El cruce del río es en bote. Aquí no hay puentes. El Mekong, y sus cauces no facilitan las grandes obras de ingeniería humana, y la prosperidad de Tailandia probablemente tampoco esté demasiado interesada en tender un vínculo físico tan convidativo a la inmigración del vecino del norte, Laos, con un nivel de renta per cápita muy inferior.
En unos diez o quince minutos, a cambio de unos Baths, el barquero nos habrá dejado en la otra orilla, en la localidad de Huay Xai, ya en territorio de Laos. Lo primero que haremos será dirigirnos a algo que se parece a un puesto fronterizo, ubicado en las rampas que suben desde el río hacia el pueblo. Allí, un funcionario de fronteras nos cobrará la tasa de entrada al país y sellará nuestro pasaporte, algo que conviene no olvidar si el día de vuelta a casa no se quieren tener problemas.
Una vez superado el trámite burocrático, podremos adentrarnos en el pueblo para buscar un alojamiento con un mínimo de condiciones y tratar de nuestro billete de descenso por el Mekong. No falta oferta, y el precio no varía demasiado. El pueblo vive de eso.
Huay Xai, capital de la provincia de Bokeo, es poco más que una calle central con varios hostales y comercios en medio de la selva. Su actividad económica es casi exclusivamente el turismo que llega al lugar con la intención de descender el río o realizar alguna de las actividades de aventura que las pequeñas agencias del pueblo ofrecen.
Además de algún viejo edificio de la época colonial francesa, es de destacar en la parte alta del pueblo un pequeño templo budista al que se accede tras una larga escalinata.
A parte de este templo, y el hecho nada desdeñable de que en esta aldea tendremos nuestra primera ocasión de probar la cerveza local (Beerlao, absolutamente recomendable), el verdadero interés de Huay Xai se limita a que es el punto de partida desde el que descender el río.
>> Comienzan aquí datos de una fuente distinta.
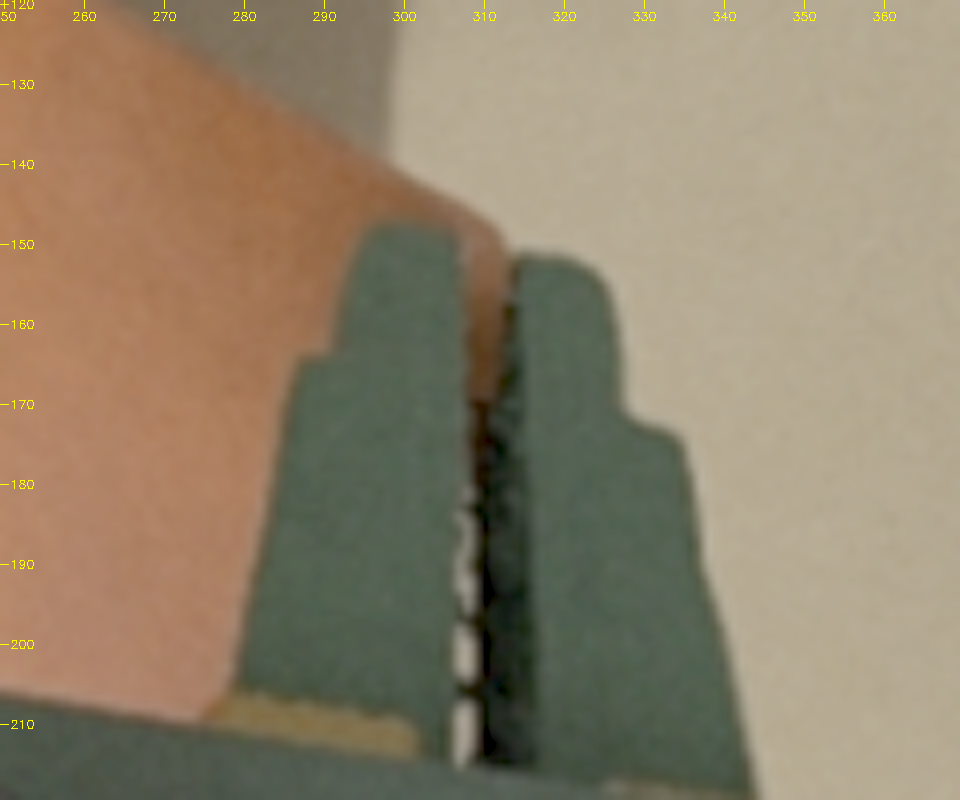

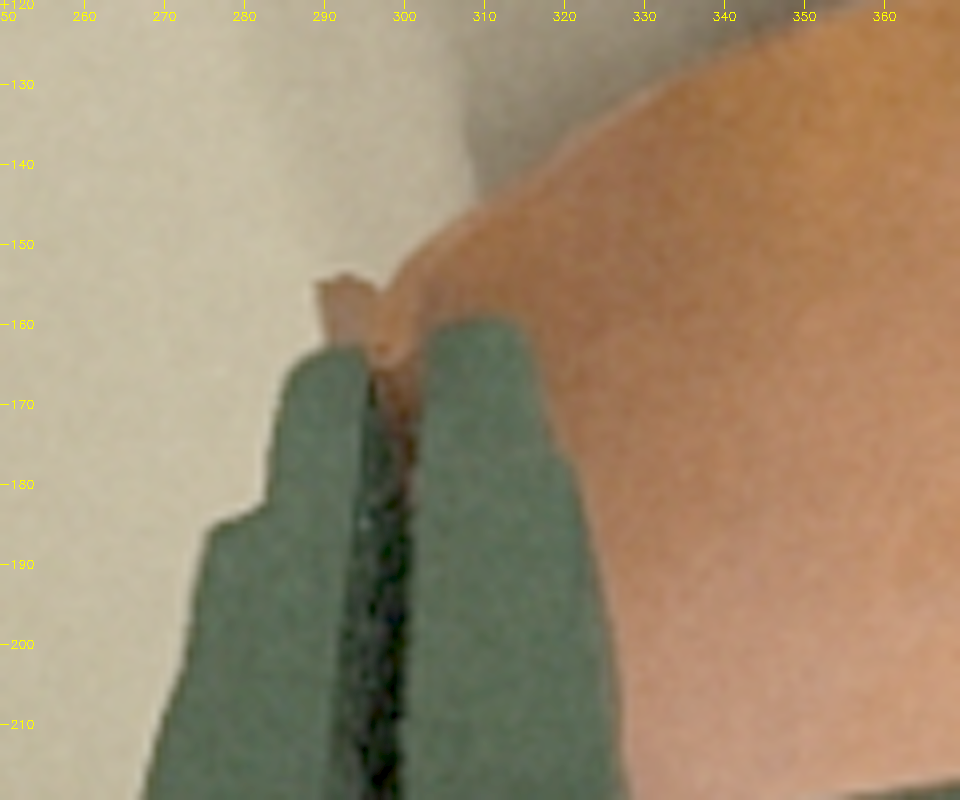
Los barcos turísticos que transitan por el río son grandes y lentas barcazas a motor, cuyos asientos consisten en poco más que sillas de plástico y travesaños de madera, rara vez acolchados. Aunque la cubierta tiene un techo que protege en caso de lluvia, todo el contorno del barco es abierto, lo que permite tener una percepción cercana de la fuerza del río, la densidad de la selva, los poblados al pié de la orilla y, naturalmente, el calor, la humedad y los mosquitos.
Existe la posibilidad de hacer un descenso en bote rápido en unas pocas horas, pero ello, además de suponer un notable riesgo, resulta un poco incoherente. No parece muy sensato haber llegado hasta aquí, una zona de junglas y poblados de la Indochina auténtica, para dejarlo pasar rio abajo frente a nuestros ojos a toda velocidad, con un ruido de motor ensordecedor y la nada infrecuente posibilidad de acabar estampado en una de las rocas o rápidos que trufan el río.
El descenso, en bote lento, por supuesto, dura dos jornadas, y comienza en el embarcadero de Huay Xai, donde una aglomeración de barcazas va recogiendo y acomodando a los viajeros.
Durante los primeros kilómetros, atrás queda Huay Xai, el río marca la frontera entre Laos, margen izquierda y Tailandia margen derecha. Este hecho es bien visible en el primer tramo, donde los asentamientos en ambas orillas son frecuentes, y las diferentes banderas que ondean en alguno de los tejados de madera se encargan de recordarlo.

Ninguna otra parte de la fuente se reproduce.